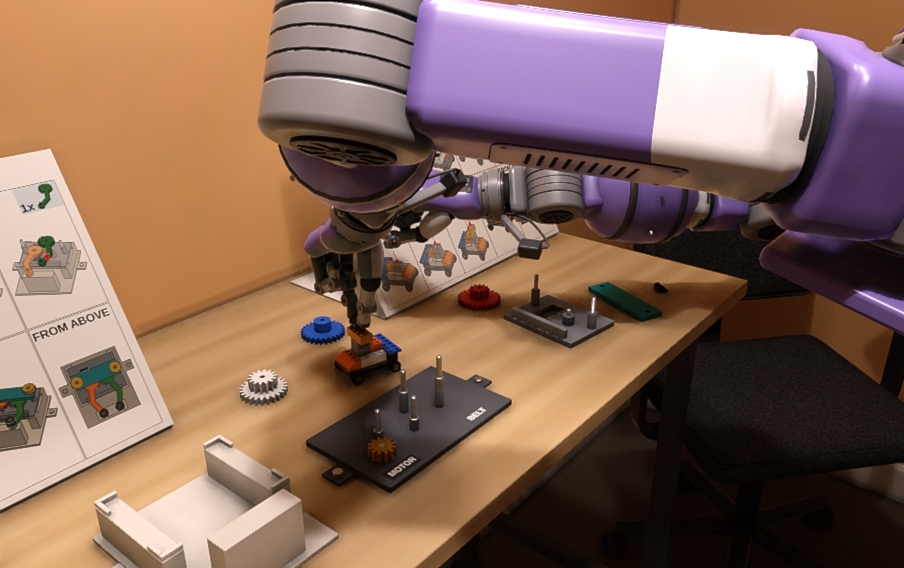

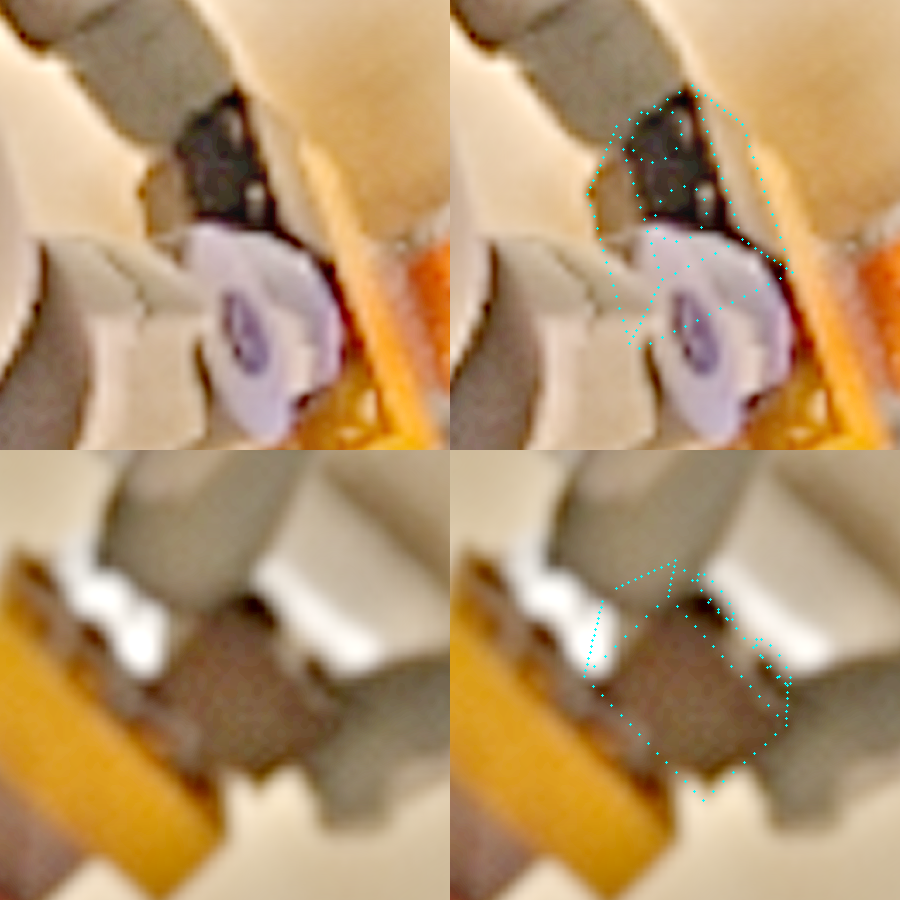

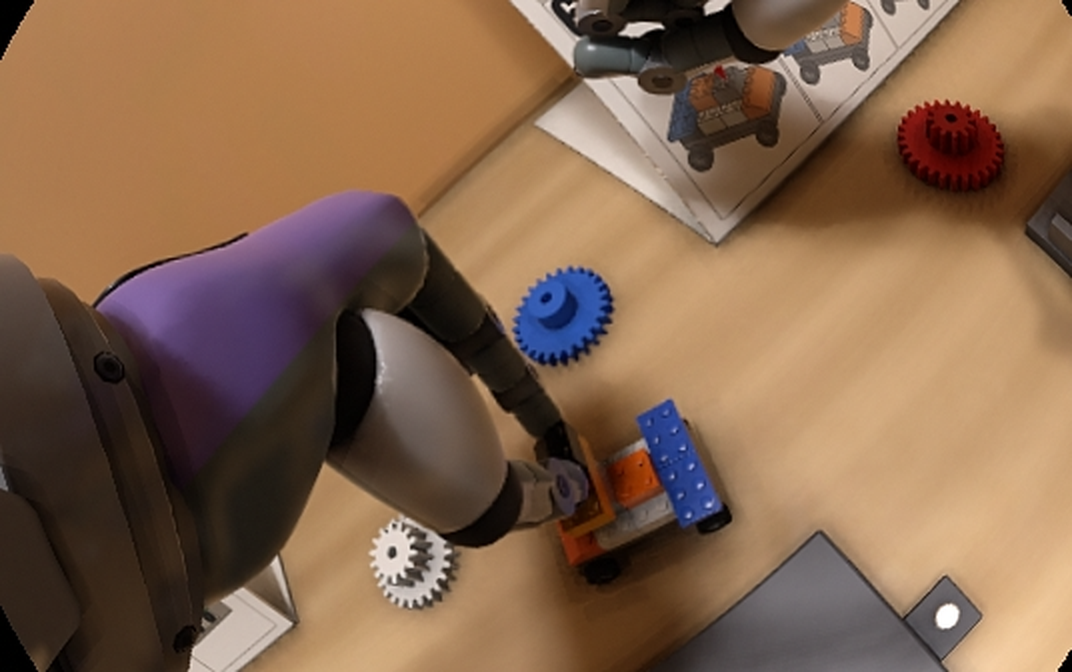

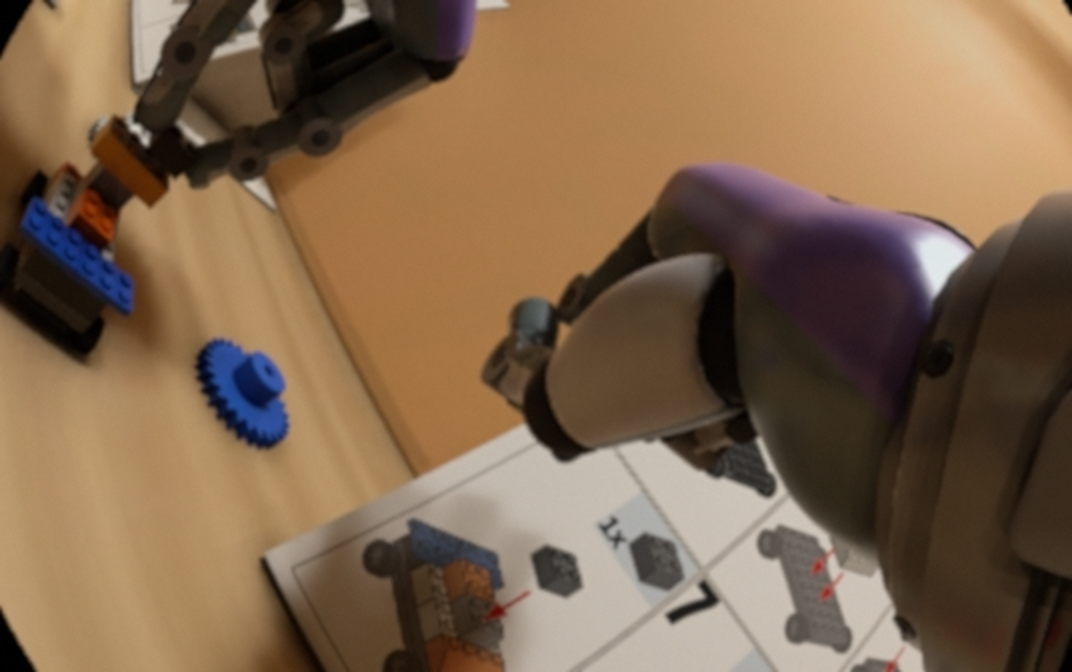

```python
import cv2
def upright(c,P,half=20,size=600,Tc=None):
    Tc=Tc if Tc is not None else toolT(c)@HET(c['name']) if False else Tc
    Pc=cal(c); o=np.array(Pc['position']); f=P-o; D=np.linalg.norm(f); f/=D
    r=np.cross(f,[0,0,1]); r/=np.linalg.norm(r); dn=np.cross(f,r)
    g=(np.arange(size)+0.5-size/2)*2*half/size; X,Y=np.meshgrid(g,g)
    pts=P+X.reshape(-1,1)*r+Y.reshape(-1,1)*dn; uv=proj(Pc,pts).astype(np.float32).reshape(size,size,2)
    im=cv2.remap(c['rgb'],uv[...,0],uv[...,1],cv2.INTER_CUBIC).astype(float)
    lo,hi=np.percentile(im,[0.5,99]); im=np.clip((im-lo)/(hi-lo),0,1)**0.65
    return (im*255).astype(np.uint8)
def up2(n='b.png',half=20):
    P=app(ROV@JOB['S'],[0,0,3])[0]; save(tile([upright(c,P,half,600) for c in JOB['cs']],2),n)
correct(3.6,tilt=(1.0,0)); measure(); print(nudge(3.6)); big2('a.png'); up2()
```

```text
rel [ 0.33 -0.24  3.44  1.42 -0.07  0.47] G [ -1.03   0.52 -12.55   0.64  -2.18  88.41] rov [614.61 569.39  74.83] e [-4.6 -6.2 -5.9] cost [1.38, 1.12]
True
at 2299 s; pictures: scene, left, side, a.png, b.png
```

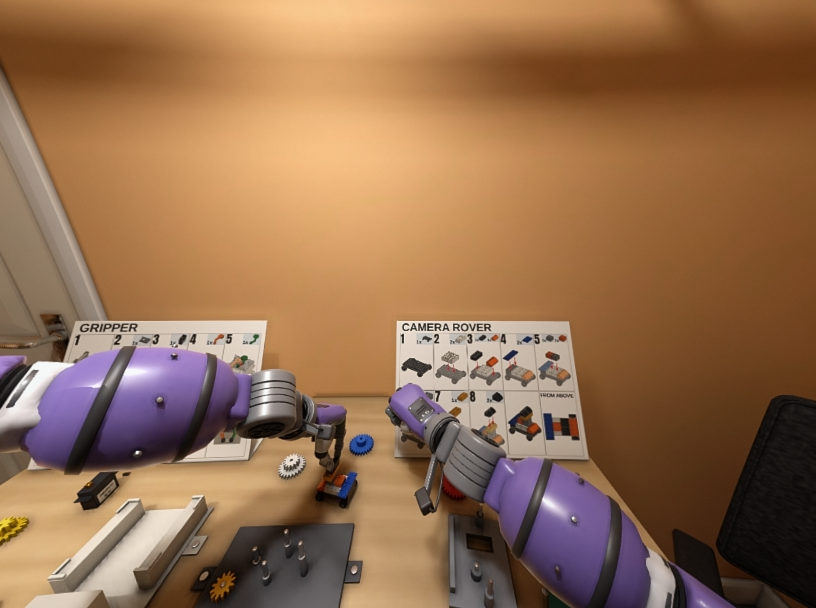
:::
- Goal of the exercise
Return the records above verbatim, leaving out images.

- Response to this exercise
```python
import cv2
def upright(c,P,half=20,size=600,Tc=None):
    Tc=Tc if Tc is not None else toolT(c)@HET(c['name']) if False else Tc
    Pc=cal(c); o=np.array(Pc['position']); f=P-o; D=np.linalg.norm(f); f/=D
    r=np.cross(f,[0,0,1]); r/=np.linalg.norm(r); dn=np.cross(f,r)
    g=(np.arange(size)+0.5-size/2)*2*half/size; X,Y=np.meshgrid(g,g)
    pts=P+X.reshape(-1,1)*r+Y.reshape(-1,1)*dn; uv=proj(Pc,pts).astype(np.float32).reshape(size,size,2)
    im=cv2.remap(c['rgb'],uv[...,0],uv[...,1],cv2.INTER_CUBIC).astype(float)
    lo,hi=np.percentile(im,[0.5,99]); im=np.clip((im-lo)/(hi-lo),0,1)**0.65
    return (im*255).astype(np.uint8)
def up2(n='b.png',half=20):
    P=app(ROV@JOB['S'],[0,0,3])[0]; save(tile([upright(c,P,half,600) for c in JOB['cs']],2),n)
correct(3.6,tilt=(1.0,0)); measure(); print(nudge(3.6)); big2('a.png'); up2()
```

```text
rel [ 0.33 -0.24  3.44  1.42 -0.07  0.47] G [ -1.03   0.52 -12.55   0.64  -2.18  88.41] rov [614.61 569.39  74.83] e [-4.6 -6.2 -5.9] cost [1.38, 1.12]
True
at 2299 s; pictures: scene, left, side, a.png, b.png
```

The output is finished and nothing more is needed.